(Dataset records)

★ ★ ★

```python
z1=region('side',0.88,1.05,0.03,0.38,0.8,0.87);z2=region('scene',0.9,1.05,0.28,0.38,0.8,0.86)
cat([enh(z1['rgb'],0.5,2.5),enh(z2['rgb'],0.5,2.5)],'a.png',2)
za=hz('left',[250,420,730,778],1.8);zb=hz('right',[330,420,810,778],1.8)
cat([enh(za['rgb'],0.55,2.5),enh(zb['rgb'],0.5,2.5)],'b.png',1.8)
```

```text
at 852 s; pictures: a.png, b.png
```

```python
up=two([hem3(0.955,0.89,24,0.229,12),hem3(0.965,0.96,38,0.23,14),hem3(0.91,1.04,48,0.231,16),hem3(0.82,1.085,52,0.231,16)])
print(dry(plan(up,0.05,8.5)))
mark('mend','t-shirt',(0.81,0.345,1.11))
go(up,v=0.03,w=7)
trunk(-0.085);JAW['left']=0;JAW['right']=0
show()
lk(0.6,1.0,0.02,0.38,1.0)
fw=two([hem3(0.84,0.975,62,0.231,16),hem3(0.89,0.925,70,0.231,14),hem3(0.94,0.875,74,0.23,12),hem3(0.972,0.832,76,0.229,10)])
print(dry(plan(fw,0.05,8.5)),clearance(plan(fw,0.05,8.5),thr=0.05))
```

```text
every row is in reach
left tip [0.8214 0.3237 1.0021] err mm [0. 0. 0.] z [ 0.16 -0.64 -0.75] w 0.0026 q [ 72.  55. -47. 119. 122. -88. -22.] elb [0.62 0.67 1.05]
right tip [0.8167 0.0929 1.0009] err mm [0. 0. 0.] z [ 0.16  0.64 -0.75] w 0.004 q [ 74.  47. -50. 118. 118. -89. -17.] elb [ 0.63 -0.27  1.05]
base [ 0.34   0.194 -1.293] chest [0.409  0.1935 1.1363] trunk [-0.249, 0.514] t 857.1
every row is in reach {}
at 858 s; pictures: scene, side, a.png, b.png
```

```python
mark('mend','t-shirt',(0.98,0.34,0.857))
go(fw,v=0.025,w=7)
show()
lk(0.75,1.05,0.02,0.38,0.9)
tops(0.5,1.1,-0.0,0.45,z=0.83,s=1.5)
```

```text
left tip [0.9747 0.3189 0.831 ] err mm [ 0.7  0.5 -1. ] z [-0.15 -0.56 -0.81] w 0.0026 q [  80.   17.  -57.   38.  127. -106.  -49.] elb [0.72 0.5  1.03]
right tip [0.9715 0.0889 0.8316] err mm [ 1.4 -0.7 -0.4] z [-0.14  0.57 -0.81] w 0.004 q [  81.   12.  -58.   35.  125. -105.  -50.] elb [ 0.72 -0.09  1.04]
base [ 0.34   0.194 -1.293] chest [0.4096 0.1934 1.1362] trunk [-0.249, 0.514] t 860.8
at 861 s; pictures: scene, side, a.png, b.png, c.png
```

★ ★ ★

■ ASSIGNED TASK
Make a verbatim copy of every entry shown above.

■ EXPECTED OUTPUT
```python
z1=region('side',0.88,1.05,0.03,0.38,0.8,0.87);z2=region('scene',0.9,1.05,0.28,0.38,0.8,0.86)
cat([enh(z1['rgb'],0.5,2.5),enh(z2['rgb'],0.5,2.5)],'a.png',2)
za=hz('left',[250,420,730,778],1.8);zb=hz('right',[330,420,810,778],1.8)
cat([enh(za['rgb'],0.55,2.5),enh(zb['rgb'],0.5,2.5)],'b.png',1.8)
```

```text
at 852 s; pictures: a.png, b.png
```

```python
up=two([hem3(0.955,0.89,24,0.229,12),hem3(0.965,0.96,38,0.23,14),hem3(0.91,1.04,48,0.231,16),hem3(0.82,1.085,52,0.231,16)])
print(dry(plan(up,0.05,8.5)))
mark('mend','t-shirt',(0.81,0.345,1.11))
go(up,v=0.03,w=7)
trunk(-0.085);JAW['left']=0;JAW['right']=0
show()
lk(0.6,1.0,0.02,0.38,1.0)
fw=two([hem3(0.84,0.975,62,0.231,16),hem3(0.89,0.925,70,0.231,14),hem3(0.94,0.875,74,0.23,12),hem3(0.972,0.832,76,0.229,10)])
print(dry(plan(fw,0.05,8.5)),clearance(plan(fw,0.05,8.5),thr=0.05))
```

```text
every row is in reach
left tip [0.8214 0.3237 1.0021] err mm [0. 0. 0.] z [ 0.16 -0.64 -0.75] w 0.0026 q [ 72.  55. -47. 119. 122. -88. -22.] elb [0.62 0.67 1.05]
right tip [0.8167 0.0929 1.0009] err mm [0. 0. 0.] z [ 0.16  0.64 -0.75] w 0.004 q [ 74.  47. -50. 118. 118. -89. -17.] elb [ 0.63 -0.27  1.05]
base [ 0.34   0.194 -1.293] chest [0.409  0.1935 1.1363] trunk [-0.249, 0.514] t 857.1
every row is in reach {}
at 858 s; pictures: scene, side, a.png, b.png
```

```python
mark('mend','t-shirt',(0.98,0.34,0.857))
go(fw,v=0.025,w=7)
show()
lk(0.75,1.05,0.02,0.38,0.9)
tops(0.5,1.1,-0.0,0.45,z=0.83,s=1.5)
```

```text
left tip [0.9747 0.3189 0.831 ] err mm [ 0.7  0.5 -1. ] z [-0.15 -0.56 -0.81] w 0.0026 q [  80.   17.  -57.   38.  127. -106.  -49.] elb [0.72 0.5  1.03]
right tip [0.9715 0.0889 0.8316] err mm [ 1.4 -0.7 -0.4] z [-0.14  0.57 -0.81] w 0.004 q [  81.   12.  -58.   35.  125. -105.  -50.] elb [ 0.72 -0.09  1.04]
base [ 0.34   0.194 -1.293] chest [0.4096 0.1934 1.1362] trunk [-0.249, 0.514] t 860.8
at 861 s; pictures: scene, side, a.png, b.png, c.png
```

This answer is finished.